Fresh US Rules Designate Countries with Equity Programs as Basic Freedoms Breaches
Nations pursuing racial and gender-based diversity, equity and inclusion programs are now be at risk of the Trump administration classifying them as infringing on human rights.
The State Department is distributing new rules to American diplomatic missions involved in assembling its yearly assessment on international rights violations.
The new instructions also deem states supporting termination procedures or facilitate extensive population movement as violating basic rights.
Substantial Directive Transformation
The changes represent a major shift in US historical concentration on international freedom safeguarding, and demonstrate the expansion into international relations of American government's domestic agenda.
A high-ranking American representative stated the updated regulations constituted "a mechanism to alter the conduct of national authorities".
Understanding DEI Policies
Diversity programs were developed with the aim of enhancing results for specific racial and demographic categories. Upon entering the White House, American leadership has aggressively sought to end diversity programs and reinstate what he terms achievement-oriented access in the US.
Classified Infringements
Additional measures by overseas administrations which US embassies will be told to classify as rights violations include:
- Subsidising abortions, "along with the total estimated number of annual abortions"
- Sex-change operations for minors, described by the state department as "procedures involving chemical or surgical mutilation... to modify their sex".
- Enabling large-scale or illegal migration "over international boundaries into other countries".
- Apprehensions or "official investigations or warnings for speech" - indicating the US government's resistance against digital security measures adopted by some Western states to deter online hate speech.
Administration Position
State Department Deputy Spokesperson the official stated these guidelines are meant to stop "recent harmful doctrines [that] have created protection to human rights violations".
He stated: "US authorities cannot permit these freedom infringements, such as the physical modification of youth, statutes that breach on liberty of communication, and racially discriminatory workplace policies, to go unchecked." He continued: "No more tolerance".
Critical Perspectives
Critics have accused the administration of recharacterizing traditionally accepted global rights norms to pursue its own philosophical aims.

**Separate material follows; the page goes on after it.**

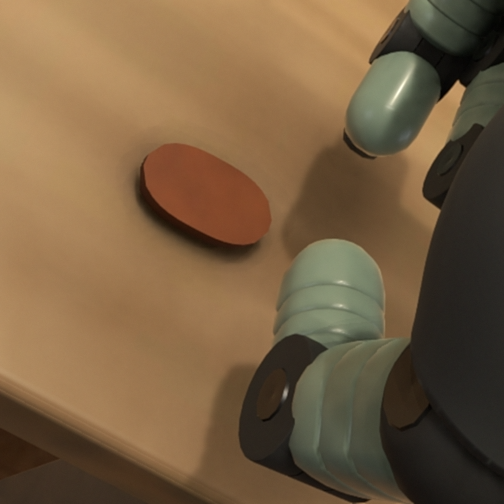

A former senior state department official currently leading the rights organization stated US authorities was "utilizing global freedoms for political purposes".

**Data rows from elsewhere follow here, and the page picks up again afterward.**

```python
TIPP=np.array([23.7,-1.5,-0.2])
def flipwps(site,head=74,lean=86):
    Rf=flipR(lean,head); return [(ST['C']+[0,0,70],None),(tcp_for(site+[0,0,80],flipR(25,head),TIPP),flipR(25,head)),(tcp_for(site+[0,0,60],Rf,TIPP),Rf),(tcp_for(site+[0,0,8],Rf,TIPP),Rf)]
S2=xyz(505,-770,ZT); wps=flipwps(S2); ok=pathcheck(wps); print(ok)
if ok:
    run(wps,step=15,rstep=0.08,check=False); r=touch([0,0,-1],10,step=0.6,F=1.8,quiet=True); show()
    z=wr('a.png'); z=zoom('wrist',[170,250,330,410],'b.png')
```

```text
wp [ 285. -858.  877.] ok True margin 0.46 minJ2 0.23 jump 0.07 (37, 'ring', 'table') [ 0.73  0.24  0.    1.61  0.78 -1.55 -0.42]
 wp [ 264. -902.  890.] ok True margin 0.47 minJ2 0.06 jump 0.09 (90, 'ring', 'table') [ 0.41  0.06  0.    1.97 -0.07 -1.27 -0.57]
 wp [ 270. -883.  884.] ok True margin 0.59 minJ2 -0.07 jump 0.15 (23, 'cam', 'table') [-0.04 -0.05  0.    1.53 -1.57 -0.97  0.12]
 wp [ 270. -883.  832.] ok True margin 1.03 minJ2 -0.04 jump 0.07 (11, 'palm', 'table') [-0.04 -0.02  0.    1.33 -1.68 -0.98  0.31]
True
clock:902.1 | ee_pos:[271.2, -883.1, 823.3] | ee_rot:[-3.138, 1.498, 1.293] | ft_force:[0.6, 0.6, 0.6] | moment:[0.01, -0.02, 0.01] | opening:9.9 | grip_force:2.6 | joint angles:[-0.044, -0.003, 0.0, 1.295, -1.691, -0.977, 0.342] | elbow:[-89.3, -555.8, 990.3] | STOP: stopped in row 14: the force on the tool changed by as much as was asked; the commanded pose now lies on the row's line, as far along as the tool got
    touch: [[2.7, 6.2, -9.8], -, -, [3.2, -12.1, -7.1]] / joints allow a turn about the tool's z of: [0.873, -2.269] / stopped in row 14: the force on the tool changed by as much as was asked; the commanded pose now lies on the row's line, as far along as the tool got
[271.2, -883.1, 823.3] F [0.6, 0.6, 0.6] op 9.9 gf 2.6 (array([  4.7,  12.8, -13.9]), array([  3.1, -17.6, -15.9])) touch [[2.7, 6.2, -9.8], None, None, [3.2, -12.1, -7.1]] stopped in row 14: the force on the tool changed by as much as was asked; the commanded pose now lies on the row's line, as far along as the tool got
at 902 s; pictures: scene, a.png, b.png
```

"Seeking to designate inclusion programs as a human rights violation sets a new low in the US government's utilization of international human rights," she declared.
She further stated that the new instructions omitted the entitlements of "females, sexual minorities, religious and ethnic minorities, and non-believers ā every one of these hold identical entitlements under US and international law, notwithstanding the circuitous and ambiguous freedom discourse of the US government."
Historical Context
US diplomatic corps' yearly rights assessment has historically been seen as the most detailed analysis of this category by any state. It has recorded breaches, comprising abuse, extrajudicial killing and ideological targeting of minorities.
A significant portion of its concentration and scope had remained broadly similar across right-wing and left-wing governments.
The updated directives come after the US government's release of the most recent yearly assessment, which was extensively redrafted and diminished compared to prior editions.
It reduced criticism of some US allies while heightening condemnation of recognized adversaries. Whole categories included in reports from previous years were excluded, substantially limiting reporting of concerns including state dishonesty and discrimination toward LGBTQ+ individuals.
The assessment also said the human rights situation had "deteriorated" in some European democracies, comprising the UK, France and Germany, due to laws against internet abuse. The terminology in the assessment mirrored prior concerns by some US tech bosses who resist internet safety measures, characterizing them as challenges to liberty of communication.